Soon after, an inquiry was made as to why the claim was denied, then the claims examiner evaluated the records again. This time, he decided that Coats had an average of 19.21 hours but “was an eligible employee immediately prior to leaving work.” Therefore, this meant that she was at least eligible for benefits. At this point, the claims reviewer changed the periods during which Coats worked from August 9 through October 18 to August 22 through October 13. This was due to the claims reviewer not including the time differential for hours that were worked between the hours of 7:00PM and 7:00AM.
As of June 11, 2015, Reliance granted Coats benefits in the amount of $2,194.96 per month. She did not find this amount to be enough, so she filed an appeal. This appeal was subsequently denied and led to the instant suit. The main issues at the heart of this suit is the definition of several phrases that are in the plan language, including “Covered Monthly Earnings,” “regular work week,” “regular weekly earnings,” and “rate per hour.” Coats argues that her rate of benefits was miscalculated.

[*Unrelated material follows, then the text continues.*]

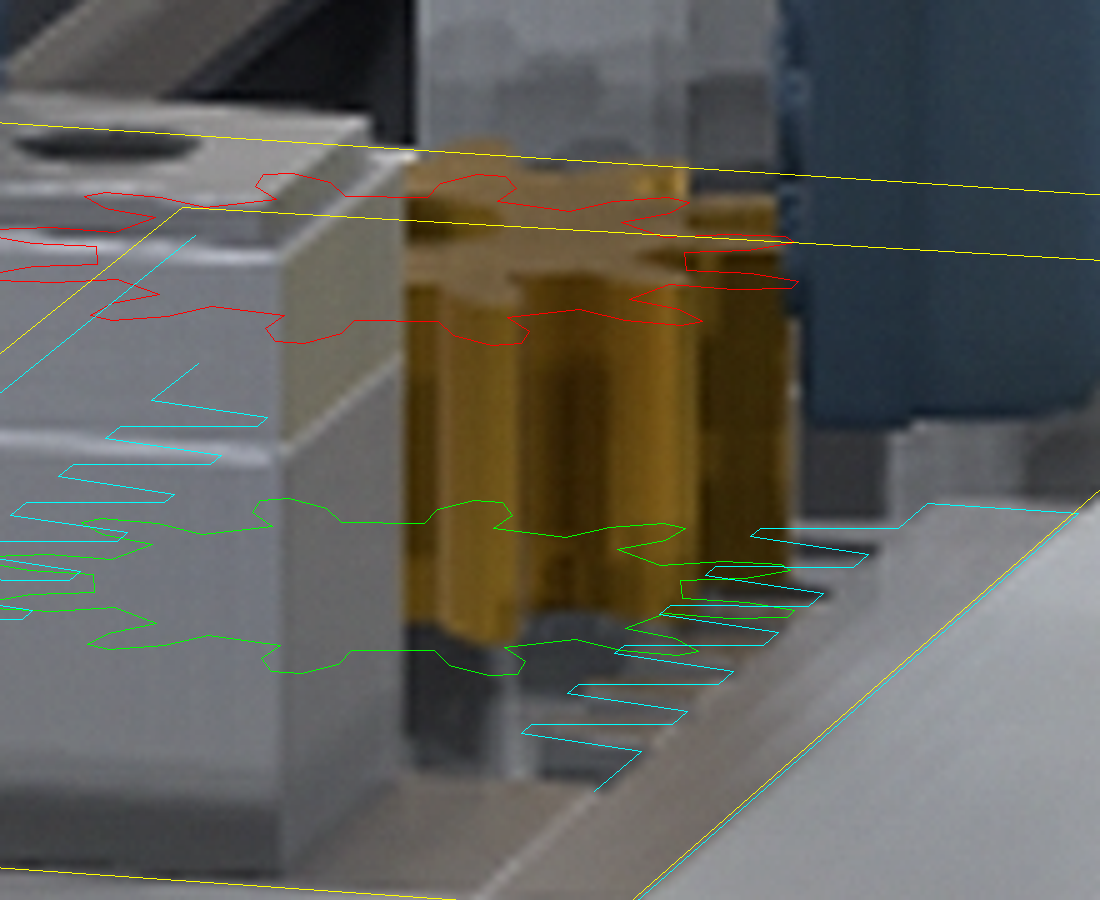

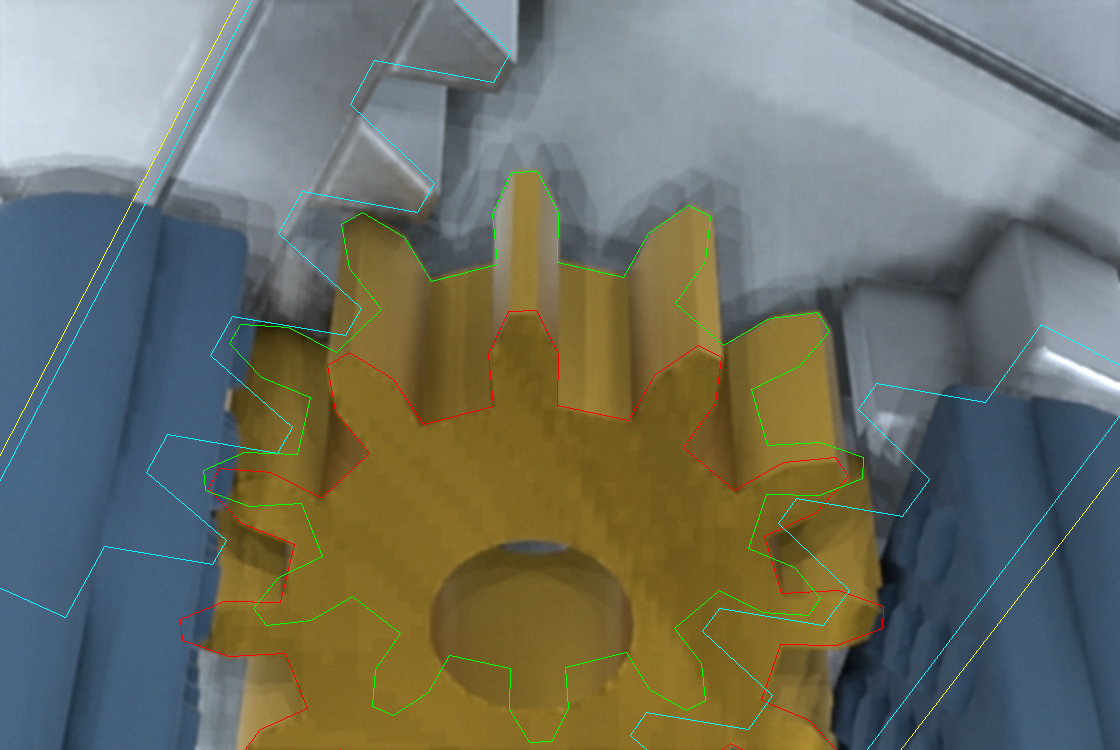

Reliance argues that “regular work week” should be based on calculations of the records which show compensation, as well as time cards. Coats argues that “regular work week” means the number of hours an employee is scheduled to work on a normal basis; in this case, that is 24. To determine whether the phrase “regular work week” is ambiguous, the court will “consider the common and ordinary meaning of the word, as a reasonable person in the position of the participate would understand it.” “In that light, a term is ambiguous if it ‘is reasonably susceptible to more than one meaning, or where there is uncertainty as to the meaning of the term.”
The court believed that the phrase was indeed ambiguous. However, it had to determine whether Coats provided a reasonable interpretation of same. When applying the contra preferntum doctrine, the court decided that the phrase meant the number of hours during which an employee is regularly scheduled to work.
Coats also argues that her pay was incorrectly calculated. Overall, the court decided that her pay should have been calculated using the $5.00 differential for hours between 7:00PM and 7:00AM pursuant to the language of the policy. As a result, the court opted to rule in favor of Coats and against Reliance.[Note: this claim was not handled by the Ortiz Law Firm. It is merely summarized here for a better understanding of how Federal Courts are handling long term disability insurance claims.]